Age Effects in Child Second Language Acquisition /
Alternate title: English Language and Literacy Skills of English L2 Students in Junior High: Determinants and Outcomes
Social Sciences and Humanities Research Council Insight Grant (Paradis [PI], Marinova-Todd, UBC [Co-I], Järvikivi, U of A [Co-I])
Statistics Canada (2011) estimates that about half of Canadian residents could be foreign born or have one foreign-born parent by 2031. Thus, a large proportion of the next generation of Canadian children will be English second language (L2) learners. Research on long-term success in L2 learning of children from newcomer families would be highly relevant to Canadian society, as language skills form the foundation for academic achievement and integration. The common wisdom concerning success in L2 learning is “the younger, the better”, referring to age of acquisition onset (AOA). While research largely supports the common wisdom when it comes to individuals beginning to learn a L2 in adulthood, much less is known about whether learning a L2 at different AOAs in childhood makes a difference in whether or not children become identical to native-speakers of that language in the long term. On one hand, studies have shown that adults who began to learn the societal language as a L2 in early childhood do not always possess L2 grammar and pronunciation equivalent to native-speakers, contrary to what is commonly expected. On the other hand, researchers have found that language input, experience and use factors, first language background and language-learning aptitude also shape children’s L2 development, possibly more so than AOA. However, long-term L2 outcome studies have rarely been conducted with child learners, and the impact of non-AOA factors on child L2 acquisition has mainly been studied during the early stages of L2 learning.

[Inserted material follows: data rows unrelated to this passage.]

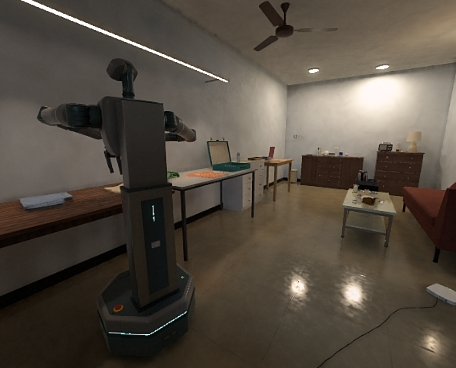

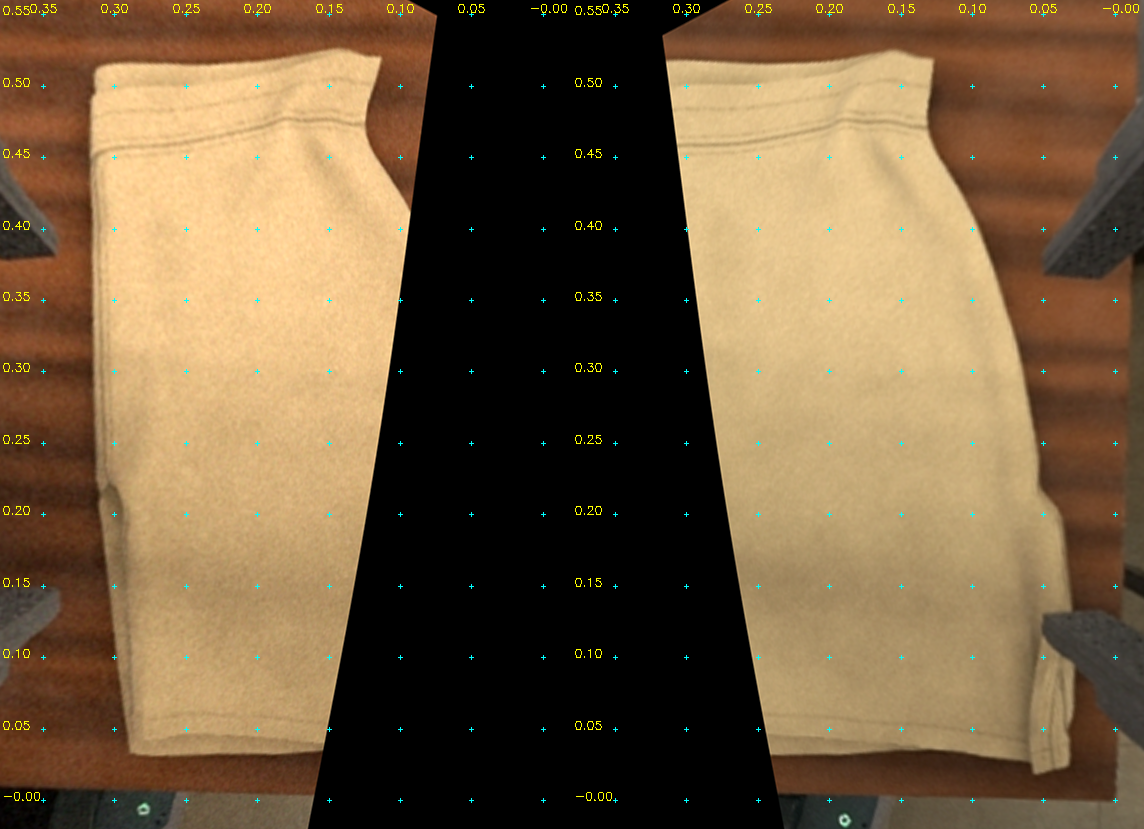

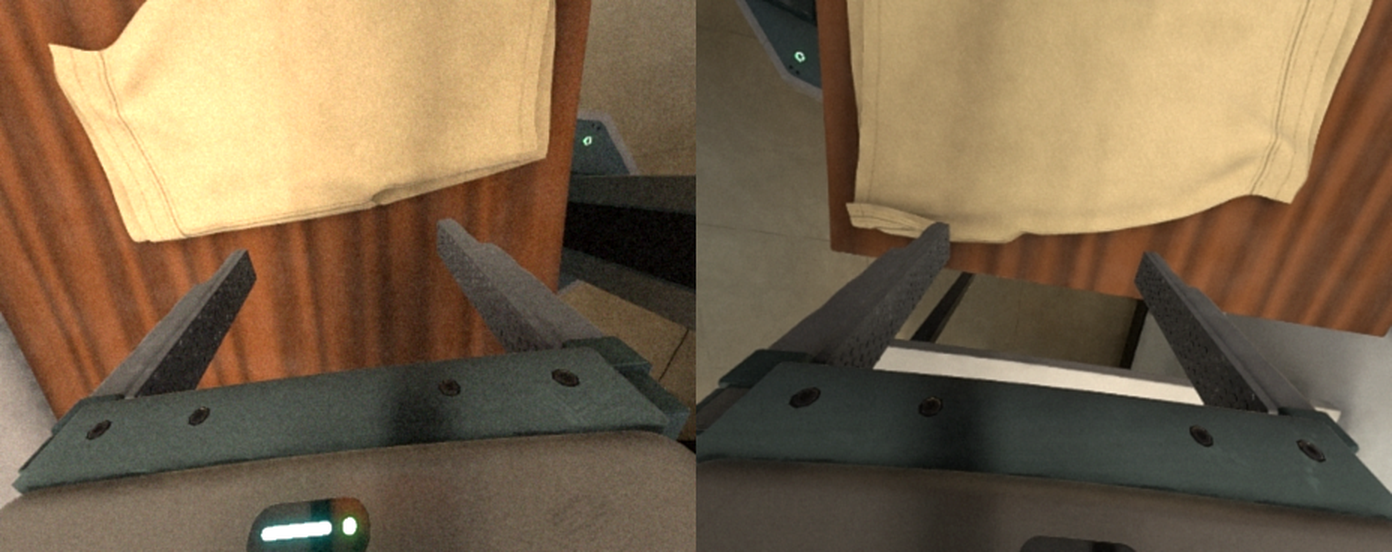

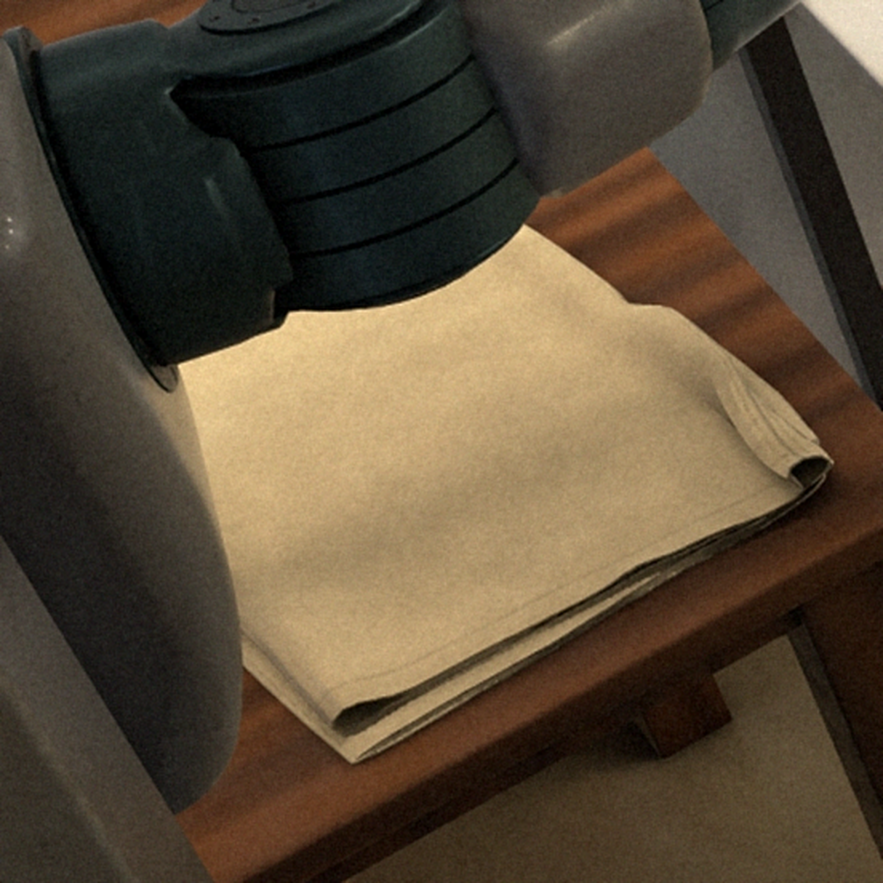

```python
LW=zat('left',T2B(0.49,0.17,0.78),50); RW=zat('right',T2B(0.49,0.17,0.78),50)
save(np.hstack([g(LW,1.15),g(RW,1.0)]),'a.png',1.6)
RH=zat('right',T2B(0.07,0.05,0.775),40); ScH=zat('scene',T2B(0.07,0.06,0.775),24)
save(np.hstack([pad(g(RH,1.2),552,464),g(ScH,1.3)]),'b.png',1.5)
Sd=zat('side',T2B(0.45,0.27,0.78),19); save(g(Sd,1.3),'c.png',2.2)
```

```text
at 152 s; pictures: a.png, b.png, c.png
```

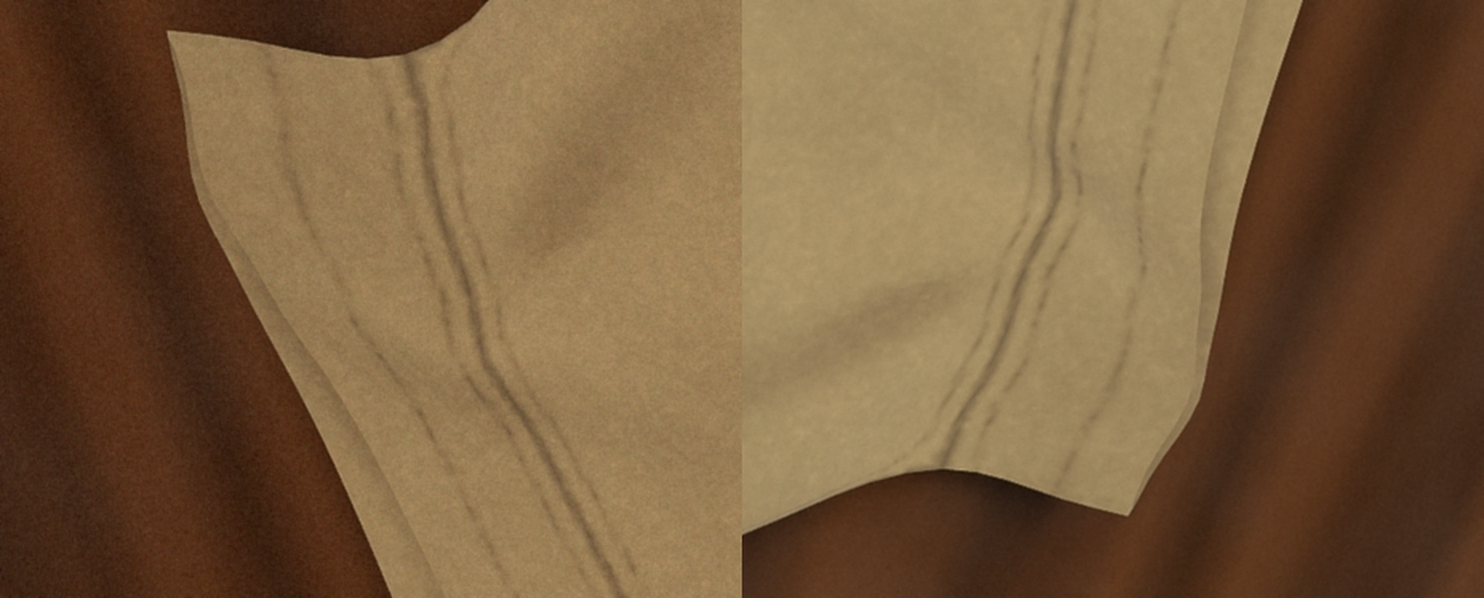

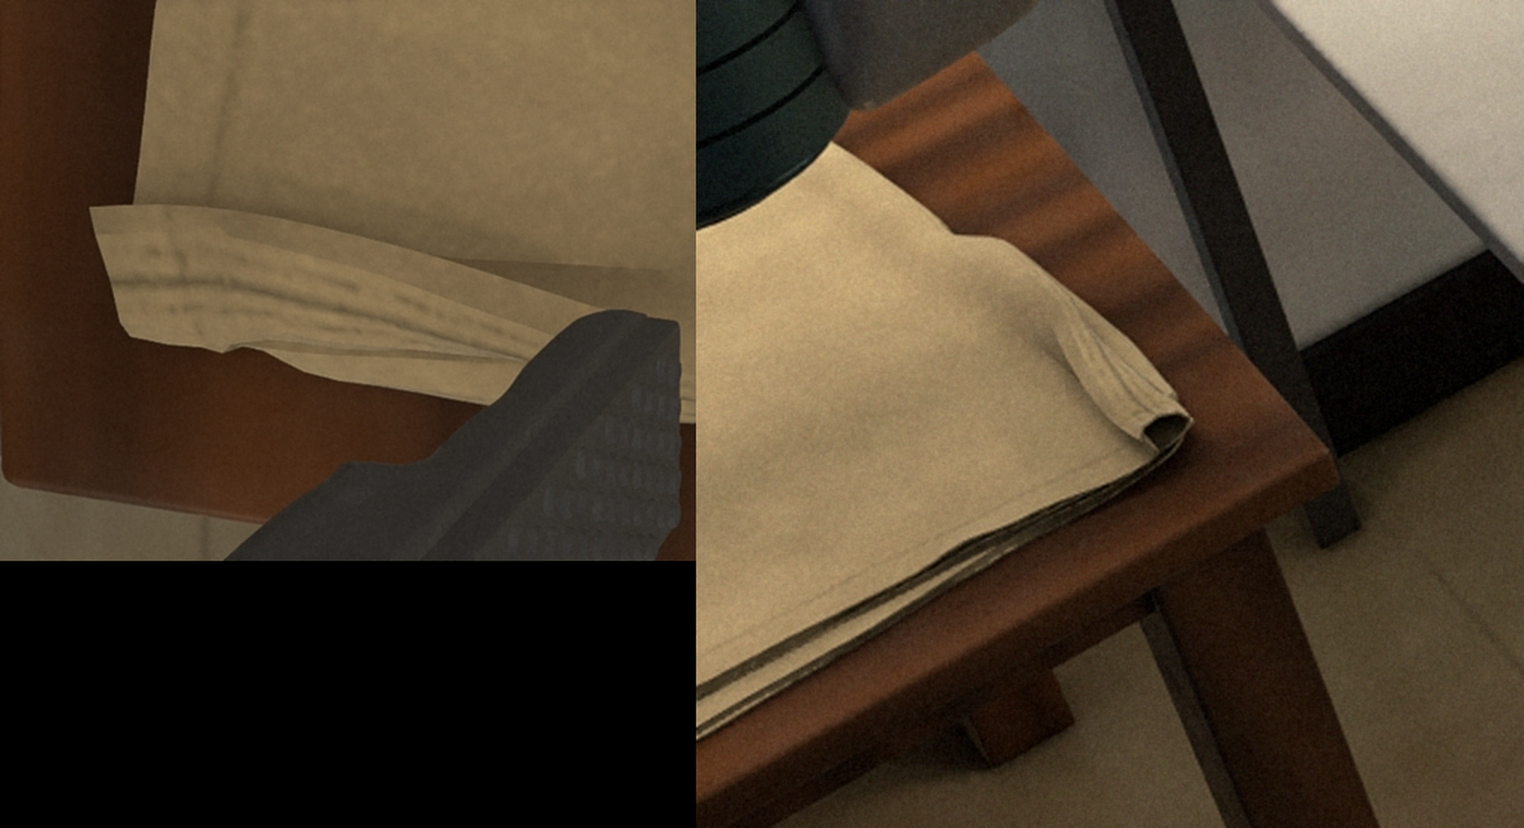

The purpose of this research project is to measure the English language and literacy skills of bilingual (English L2) and monolingual students in the same classes in older grades – grades 7-9. Bilingual students will include those who have experienced all of their schooling in English as well as those who are new arrivals, thus students who vary in AOA. Our measures include standardized tests and experimenter-made measures targeting grammar (morphology) and pronunciation (phonology). We want to know if there are any differences between monolingual and bilingual students at this age and for which English skills. We also want to know what impact bilingual students’ language input, experience and use factors contribute to their L2 development, and in turn, how they compare to their monolingual peers. (Language input experience and use factors: students’ reading, media and social media preferences and engagement, what language(s) they use with friends and family, family SES, etc.) Finally, we want to know if students’ AOA, their first language background, and their language learning aptitude also play a role in determining their English skills in junior high, and any potential differences with their monolingual peers.